Dominé par les Brestoises il y a une semaine (21-28), Chambray a connu sa première défaite face au BBH depuis deux saisons. L’entraîneur du CTHB, Guillaume Marques, reconnaît la supériorité de Brest à l’aller et estime infimes les chances de son équipe pour une qualification.

« Lors du match aller, il a semblé manquer quelques ingrédients à votre équipe…
- Je pense surtout que Brest a bien abordé cette rencontre, avec une énorme intensité et certaines joueuses retrouvées comme Allison Pineau qui était un peu moins bien auparavant, sans doute à cause de sa blessure, et qui a réalisé une grosse performance. On a aussi vu Marta Mangué ou Cléopatre Darleux, de toute façon les grandes joueuses sont présentes pour les grands rendez-vous. Défensivement, il y eu donc énormément d’intensité et on a été mis en difficulté face à une belle équipe du BBH. On a manqué de répondant par rapport à l’agressivité imposée par notre adversaire. On voit là la différence entre une équipe qui veut jouer le titre et la Ligue des Champions assez rapidement et le club de Chambray qui est encore loin de tout ça.

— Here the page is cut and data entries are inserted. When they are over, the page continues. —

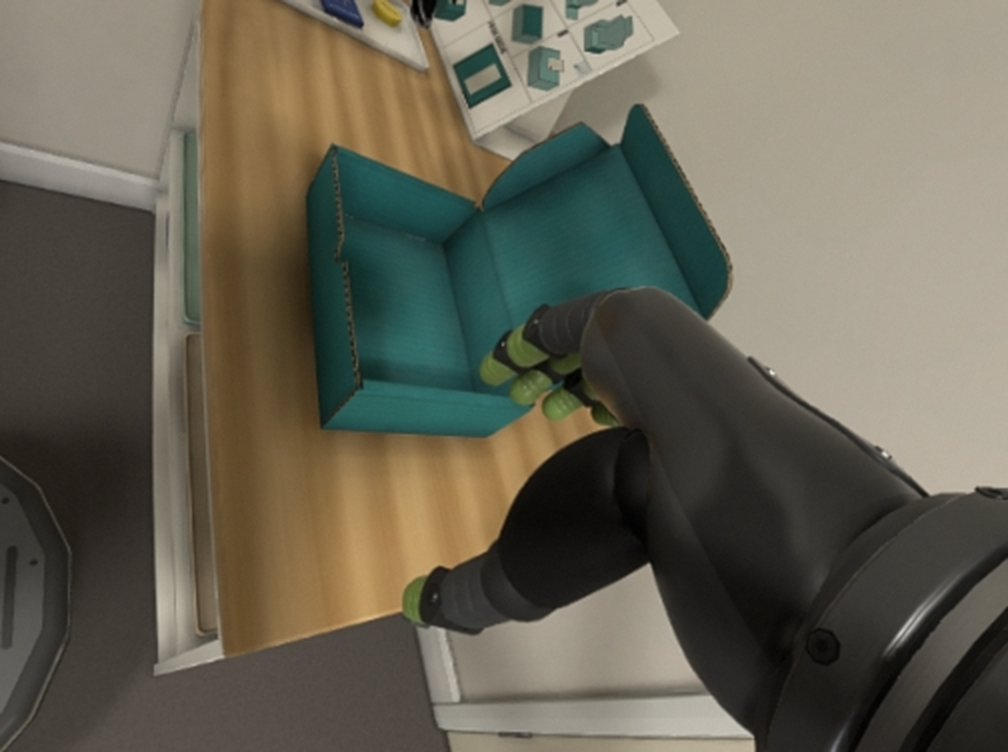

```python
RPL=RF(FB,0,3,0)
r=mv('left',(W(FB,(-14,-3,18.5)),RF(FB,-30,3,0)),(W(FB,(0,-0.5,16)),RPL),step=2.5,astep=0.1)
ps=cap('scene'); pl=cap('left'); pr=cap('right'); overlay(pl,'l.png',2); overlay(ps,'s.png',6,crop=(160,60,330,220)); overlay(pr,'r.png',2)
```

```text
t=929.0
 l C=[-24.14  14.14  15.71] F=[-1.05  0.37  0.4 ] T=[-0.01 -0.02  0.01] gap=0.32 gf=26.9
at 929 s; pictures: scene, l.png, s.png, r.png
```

- N’y avait-il pas aussi de votre côté un relâchement inconscient après avoir atteint l’objectif de qualification pour les play-offs ?
- Les filles n’ont pas si mal abordé le match mais Brest était tout simplement plus fort que nous sur cette rencontre. Je ne pense pas qu’elles ont pris ce rendez-vous à la légère. Effectivement contre Celles-sur-Belle ou Nice, en fin de saison régulière, comme on avait rempli l’objectif, on n’espérait pas grand-chose mais là on avait envie de bien faire. On a été surclassés en première mi-temps. Ensuite, on partait d’un peu trop loin et ça a été compliqué de réduire l’écart.

- Les play-offs, c’est si différent à jouer ?
- Oui, ce sont des matches couperets et le club n’a pas forcément cette expérience-là. Brest a connu ce contexte en Coupe d’Europe et dispose aussi de joueuses plus aguerries. On se rend compte que la qualité des joueuses fait la différence dans ces moments-là où on a besoin de sérénité.

- Quelle que soit l’issue de ces quarts de finale, est-ce un apprentissage utile pour vous ?
- Oui certainement et ça nous a remis les pieds sur terre. Des gens croyaient, et pas forcément chez nous d’ailleurs, que parce qu’on avait gagné deux fois d’un but, on pourrait aussi le faire en play-offs. On a vu que c’était une autre compétition qui commençait avec d’autres objectifs. On apprend de cette expérience en se disant que sur une rencontre calée entre deux matches de Coupe d’Europe, on peut battre le BBH d’un but, mais qu’en play-offs on doit absolument élever le niveau de jeu pour espérer quelque chose. On a encore beaucoup de travail.

- Alors du coup, qu’attendez-vous du match retour ?
- Ça va être très compliqué de renverser la vapeur. Déjà par rapport à l’aller et ce qui a été produit dans le jeu, il y a une marge. Aller gagner à Brest, oui on l’a fait une fois d’un but, mais de 8 ça me paraît compliqué. On va surtout y aller sans pression et essayer de rendre la meilleure copie. Le résultat sera anecdotique parce qu’il y a 99% de chances qu’on soit éliminés. On va tenter de bien figurer mais on ne va pas se mettre un objectif particulier ».